British Soap Operas
While soap operas were meat and drink to American commercial broadcasters, the situation in Britain was very different. There was only one broadcaster, initially producing programmes for the radio and later the television, the British Broadcasting Corporation (BBC), whose mission, as laid down by John Reith in 1922, was to “inform, educate, and entertain” and very much in that order.
As a consequence, the BBC was a late adopter of the soap opera, its first foray into the genre being Front Line Family, which first aired in April 1941. It featured the trials and tribulations of the Robinsons during the war and its plots ran story lines about rationing, the Blitz, and family members going missing in action. What was unusual about the programme was that it was not available to a British audience, aired initially on the BBC’s North American short wave service and later on its worldwide service.
Its mission was to entertain, as the rather patronizing instructions to the programme’s writers revealed: “this material appeal to an audience of relatively limited mentality, an audience who believes in thrilleresque, is not squeamish, and is almost completely credulous”. However, there was a much more serious reason for airing it, to encourage America to enter the war to assist Britain in its fight against the Nazis. The Japanese bombing of Pearl Harbour proved more effective, though.
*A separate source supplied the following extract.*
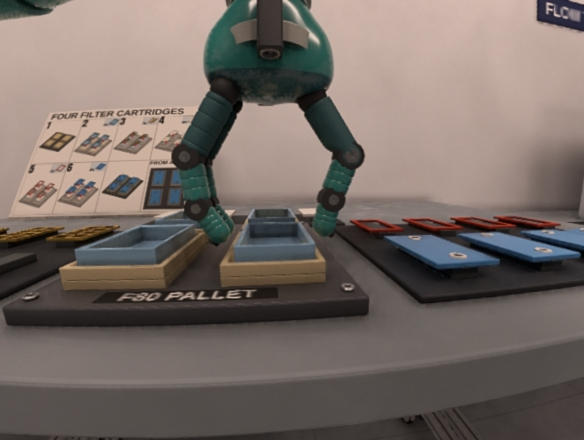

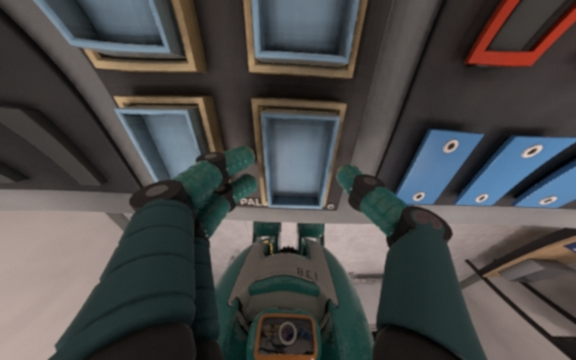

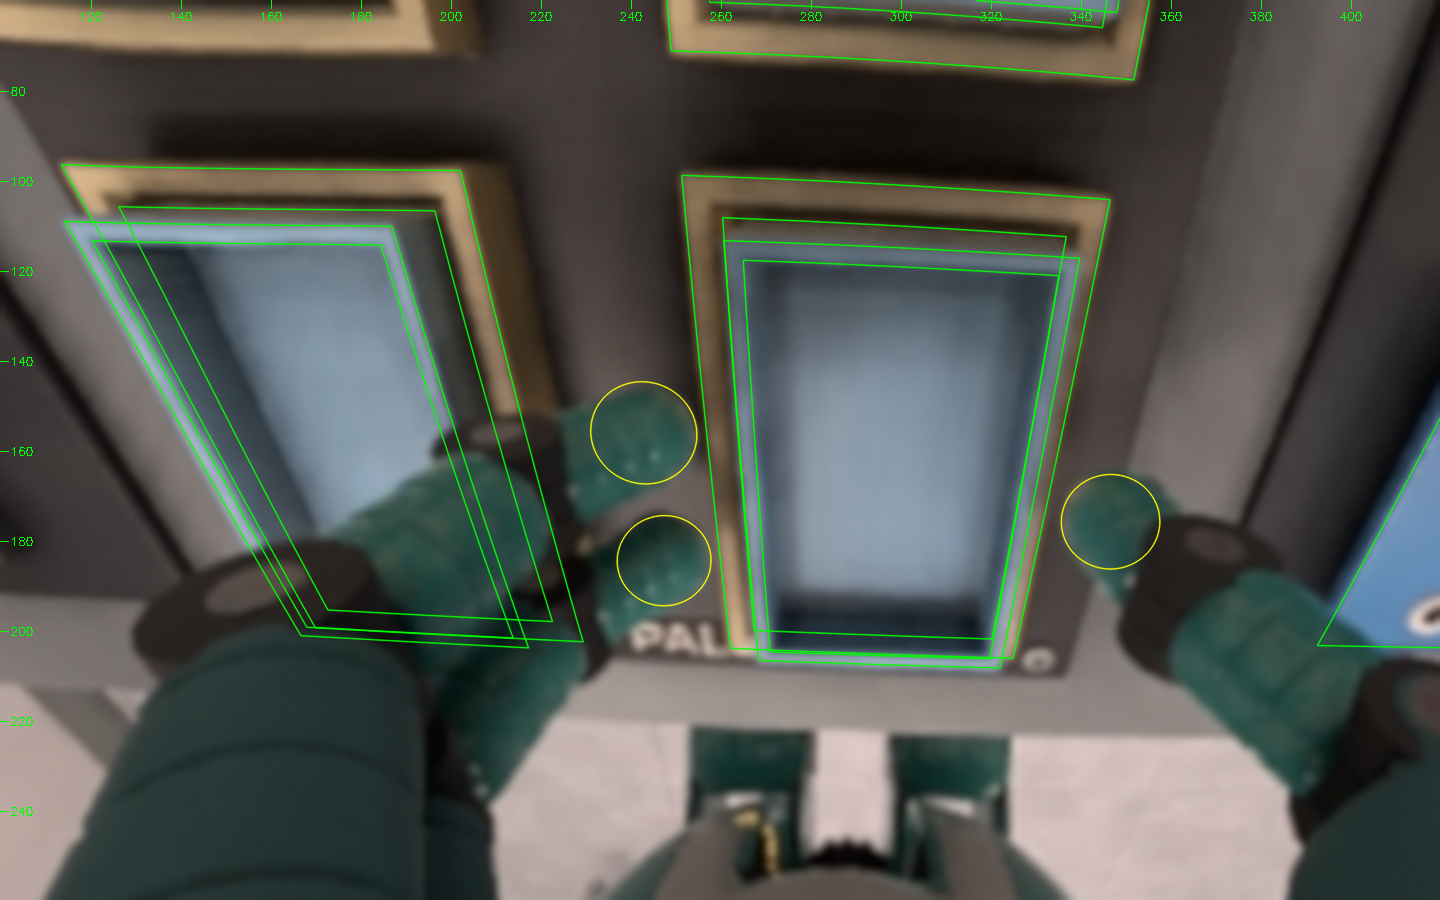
Nevertheless, Front Line Family proved wildly popular, being bought under licence by many commercial station in the United States. Eventually, British audiences were finally able to hear what all the fuss was about when it appeared on the Light Programme schedules as The Robinson Family on July 30, 1945. The radio soap had finally reached Britain.
When it was finally taken off the schedules, to protests, in late 1947, it was replaced on January 5, 1948 by Mrs Dale’s Diary, a tale of a suburban doctor and his wife, living at Virginia Lodge in Packwood Hill. Each episode, broadcast every weekday afternoon and then repeated the following morning, began with a short introductory narrative, spoken by Mrs Dale as if she were writing a diary. It ran until April 25,1969, changing its name to The Dales in 1962, and even counted the then Queen Mother amongst its fans. She reportedly said that it was the only way to find out what went on in a middle class family.
The template introduced by Mrs Dale’s Diary and the propaganda mission of Front Line Family were combined to produce what was to become the world’s longest running radio soap, The Archers, first broadcast as a pilot series of five episodes on May 29, 1950 on the BBC Midlands Home Service and then nationally from New Year’s Day 1951. It was used to promote modern farming methods, taking advice from the Ministry of Agriculture, it was for a time 60 per cent entertainment, 30% information, and 10% education. The dramatic episode in which Grace Archer was killed in a fire was even timed to spike the guns of the launch of Britain’s first commercial television station, dominating newspaper coverage the next day.
It was only a matter of time, though, before soap operas gravitated to the increasingly popular medium of television.